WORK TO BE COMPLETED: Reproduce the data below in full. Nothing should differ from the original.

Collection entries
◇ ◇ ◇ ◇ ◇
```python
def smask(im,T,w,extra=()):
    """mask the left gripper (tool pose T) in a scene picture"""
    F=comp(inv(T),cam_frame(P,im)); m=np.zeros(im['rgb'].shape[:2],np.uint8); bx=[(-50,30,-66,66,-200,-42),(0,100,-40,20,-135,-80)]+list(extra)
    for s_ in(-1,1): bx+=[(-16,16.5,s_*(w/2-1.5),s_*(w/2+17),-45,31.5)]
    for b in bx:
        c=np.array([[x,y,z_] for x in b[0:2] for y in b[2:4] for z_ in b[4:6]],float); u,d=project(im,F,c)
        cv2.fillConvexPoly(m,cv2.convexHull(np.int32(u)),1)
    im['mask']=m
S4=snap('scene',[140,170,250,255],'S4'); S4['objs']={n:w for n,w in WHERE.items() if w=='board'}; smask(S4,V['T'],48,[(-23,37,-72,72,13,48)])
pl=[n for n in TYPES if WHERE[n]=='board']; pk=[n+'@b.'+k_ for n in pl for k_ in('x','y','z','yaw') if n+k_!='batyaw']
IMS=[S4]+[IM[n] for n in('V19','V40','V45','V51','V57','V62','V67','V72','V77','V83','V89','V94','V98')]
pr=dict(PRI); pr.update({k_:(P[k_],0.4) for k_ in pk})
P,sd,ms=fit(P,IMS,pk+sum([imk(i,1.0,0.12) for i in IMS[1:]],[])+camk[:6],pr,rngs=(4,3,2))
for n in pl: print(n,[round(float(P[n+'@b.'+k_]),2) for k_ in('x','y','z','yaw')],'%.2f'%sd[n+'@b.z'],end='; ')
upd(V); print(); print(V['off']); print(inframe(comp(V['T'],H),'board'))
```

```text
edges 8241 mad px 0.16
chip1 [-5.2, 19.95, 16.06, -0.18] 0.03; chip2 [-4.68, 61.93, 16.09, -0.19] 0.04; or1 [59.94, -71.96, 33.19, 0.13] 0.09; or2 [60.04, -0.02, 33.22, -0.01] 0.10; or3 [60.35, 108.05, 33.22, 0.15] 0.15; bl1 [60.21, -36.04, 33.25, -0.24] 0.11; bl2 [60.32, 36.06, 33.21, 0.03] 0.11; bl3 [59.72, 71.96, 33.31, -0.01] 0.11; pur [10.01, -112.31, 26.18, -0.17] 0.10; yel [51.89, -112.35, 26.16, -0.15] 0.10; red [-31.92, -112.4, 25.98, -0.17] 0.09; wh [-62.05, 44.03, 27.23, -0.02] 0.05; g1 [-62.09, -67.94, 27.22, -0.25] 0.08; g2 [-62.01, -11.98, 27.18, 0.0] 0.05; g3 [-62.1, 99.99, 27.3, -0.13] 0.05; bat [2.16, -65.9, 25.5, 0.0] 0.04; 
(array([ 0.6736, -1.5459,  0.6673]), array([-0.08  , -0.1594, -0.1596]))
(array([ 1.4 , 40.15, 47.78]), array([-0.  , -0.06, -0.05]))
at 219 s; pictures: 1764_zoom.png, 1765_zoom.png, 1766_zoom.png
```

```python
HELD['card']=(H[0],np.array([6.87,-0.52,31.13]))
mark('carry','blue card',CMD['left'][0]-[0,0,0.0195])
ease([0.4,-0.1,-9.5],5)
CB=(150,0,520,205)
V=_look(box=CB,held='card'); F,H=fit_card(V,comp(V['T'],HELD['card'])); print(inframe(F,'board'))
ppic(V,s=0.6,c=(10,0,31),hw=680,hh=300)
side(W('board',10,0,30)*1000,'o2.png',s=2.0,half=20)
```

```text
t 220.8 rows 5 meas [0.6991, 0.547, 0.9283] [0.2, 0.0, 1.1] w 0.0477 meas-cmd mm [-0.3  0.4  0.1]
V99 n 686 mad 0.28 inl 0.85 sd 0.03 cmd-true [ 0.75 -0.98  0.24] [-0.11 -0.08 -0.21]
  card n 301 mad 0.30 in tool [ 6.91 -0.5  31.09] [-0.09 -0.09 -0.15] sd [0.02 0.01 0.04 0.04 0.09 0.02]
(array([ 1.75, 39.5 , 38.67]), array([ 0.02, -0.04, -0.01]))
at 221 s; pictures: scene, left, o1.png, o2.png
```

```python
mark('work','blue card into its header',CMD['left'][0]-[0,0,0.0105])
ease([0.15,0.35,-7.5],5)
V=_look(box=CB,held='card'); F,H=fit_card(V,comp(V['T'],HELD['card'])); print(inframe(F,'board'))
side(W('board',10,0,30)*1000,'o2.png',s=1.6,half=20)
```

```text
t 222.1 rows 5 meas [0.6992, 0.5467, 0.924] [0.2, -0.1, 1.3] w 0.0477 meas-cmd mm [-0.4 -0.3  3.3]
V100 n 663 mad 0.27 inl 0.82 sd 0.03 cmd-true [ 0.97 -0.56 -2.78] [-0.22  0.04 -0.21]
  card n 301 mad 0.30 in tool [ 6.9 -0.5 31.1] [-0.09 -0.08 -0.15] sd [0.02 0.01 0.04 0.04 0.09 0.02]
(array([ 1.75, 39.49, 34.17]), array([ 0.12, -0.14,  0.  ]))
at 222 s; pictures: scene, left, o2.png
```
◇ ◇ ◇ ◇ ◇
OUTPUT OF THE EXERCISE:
```python
def smask(im,T,w,extra=()):
    """mask the left gripper (tool pose T) in a scene picture"""
    F=comp(inv(T),cam_frame(P,im)); m=np.zeros(im['rgb'].shape[:2],np.uint8); bx=[(-50,30,-66,66,-200,-42),(0,100,-40,20,-135,-80)]+list(extra)
    for s_ in(-1,1): bx+=[(-16,16.5,s_*(w/2-1.5),s_*(w/2+17),-45,31.5)]
    for b in bx:
        c=np.array([[x,y,z_] for x in b[0:2] for y in b[2:4] for z_ in b[4:6]],float); u,d=project(im,F,c)
        cv2.fillConvexPoly(m,cv2.convexHull(np.int32(u)),1)
    im['mask']=m
S4=snap('scene',[140,170,250,255],'S4'); S4['objs']={n:w for n,w in WHERE.items() if w=='board'}; smask(S4,V['T'],48,[(-23,37,-72,72,13,48)])
pl=[n for n in TYPES if WHERE[n]=='board']; pk=[n+'@b.'+k_ for n in pl for k_ in('x','y','z','yaw') if n+k_!='batyaw']
IMS=[S4]+[IM[n] for n in('V19','V40','V45','V51','V57','V62','V67','V72','V77','V83','V89','V94','V98')]
pr=dict(PRI); pr.update({k_:(P[k_],0.4) for k_ in pk})
P,sd,ms=fit(P,IMS,pk+sum([imk(i,1.0,0.12) for i in IMS[1:]],[])+camk[:6],pr,rngs=(4,3,2))
for n in pl: print(n,[round(float(P[n+'@b.'+k_]),2) for k_ in('x','y','z','yaw')],'%.2f'%sd[n+'@b.z'],end='; ')
upd(V); print(); print(V['off']); print(inframe(comp(V['T'],H),'board'))
```

```text
edges 8241 mad px 0.16
chip1 [-5.2, 19.95, 16.06, -0.18] 0.03; chip2 [-4.68, 61.93, 16.09, -0.19] 0.04; or1 [59.94, -71.96, 33.19, 0.13] 0.09; or2 [60.04, -0.02, 33.22, -0.01] 0.10; or3 [60.35, 108.05, 33.22, 0.15] 0.15; bl1 [60.21, -36.04, 33.25, -0.24] 0.11; bl2 [60.32, 36.06, 33.21, 0.03] 0.11; bl3 [59.72, 71.96, 33.31, -0.01] 0.11; pur [10.01, -112.31, 26.18, -0.17] 0.10; yel [51.89, -112.35, 26.16, -0.15] 0.10; red [-31.92, -112.4, 25.98, -0.17] 0.09; wh [-62.05, 44.03, 27.23, -0.02] 0.05; g1 [-62.09, -67.94, 27.22, -0.25] 0.08; g2 [-62.01, -11.98, 27.18, 0.0] 0.05; g3 [-62.1, 99.99, 27.3, -0.13] 0.05; bat [2.16, -65.9, 25.5, 0.0] 0.04; 
(array([ 0.6736, -1.5459,  0.6673]), array([-0.08  , -0.1594, -0.1596]))
(array([ 1.4 , 40.15, 47.78]), array([-0.  , -0.06, -0.05]))
at 219 s; pictures: 1764_zoom.png, 1765_zoom.png, 1766_zoom.png
```

```python
HELD['card']=(H[0],np.array([6.87,-0.52,31.13]))
mark('carry','blue card',CMD['left'][0]-[0,0,0.0195])
ease([0.4,-0.1,-9.5],5)
CB=(150,0,520,205)
V=_look(box=CB,held='card'); F,H=fit_card(V,comp(V['T'],HELD['card'])); print(inframe(F,'board'))
ppic(V,s=0.6,c=(10,0,31),hw=680,hh=300)
side(W('board',10,0,30)*1000,'o2.png',s=2.0,half=20)
```

```text
t 220.8 rows 5 meas [0.6991, 0.547, 0.9283] [0.2, 0.0, 1.1] w 0.0477 meas-cmd mm [-0.3  0.4  0.1]
V99 n 686 mad 0.28 inl 0.85 sd 0.03 cmd-true [ 0.75 -0.98  0.24] [-0.11 -0.08 -0.21]
  card n 301 mad 0.30 in tool [ 6.91 -0.5  31.09] [-0.09 -0.09 -0.15] sd [0.02 0.01 0.04 0.04 0.09 0.02]
(array([ 1.75, 39.5 , 38.67]), array([ 0.02, -0.04, -0.01]))
at 221 s; pictures: scene, left, o1.png, o2.png
```

```python
mark('work','blue card into its header',CMD['left'][0]-[0,0,0.0105])
ease([0.15,0.35,-7.5],5)
V=_look(box=CB,held='card'); F,H=fit_card(V,comp(V['T'],HELD['card'])); print(inframe(F,'board'))
side(W('board',10,0,30)*1000,'o2.png',s=1.6,half=20)
```

```text
t 222.1 rows 5 meas [0.6992, 0.5467, 0.924] [0.2, -0.1, 1.3] w 0.0477 meas-cmd mm [-0.4 -0.3  3.3]
V100 n 663 mad 0.27 inl 0.82 sd 0.03 cmd-true [ 0.97 -0.56 -2.78] [-0.22  0.04 -0.21]
  card n 301 mad 0.30 in tool [ 6.9 -0.5 31.1] [-0.09 -0.08 -0.15] sd [0.02 0.01 0.04 0.04 0.09 0.02]
(array([ 1.75, 39.49, 34.17]), array([ 0.12, -0.14,  0.  ]))
at 222 s; pictures: scene, left, o2.png
```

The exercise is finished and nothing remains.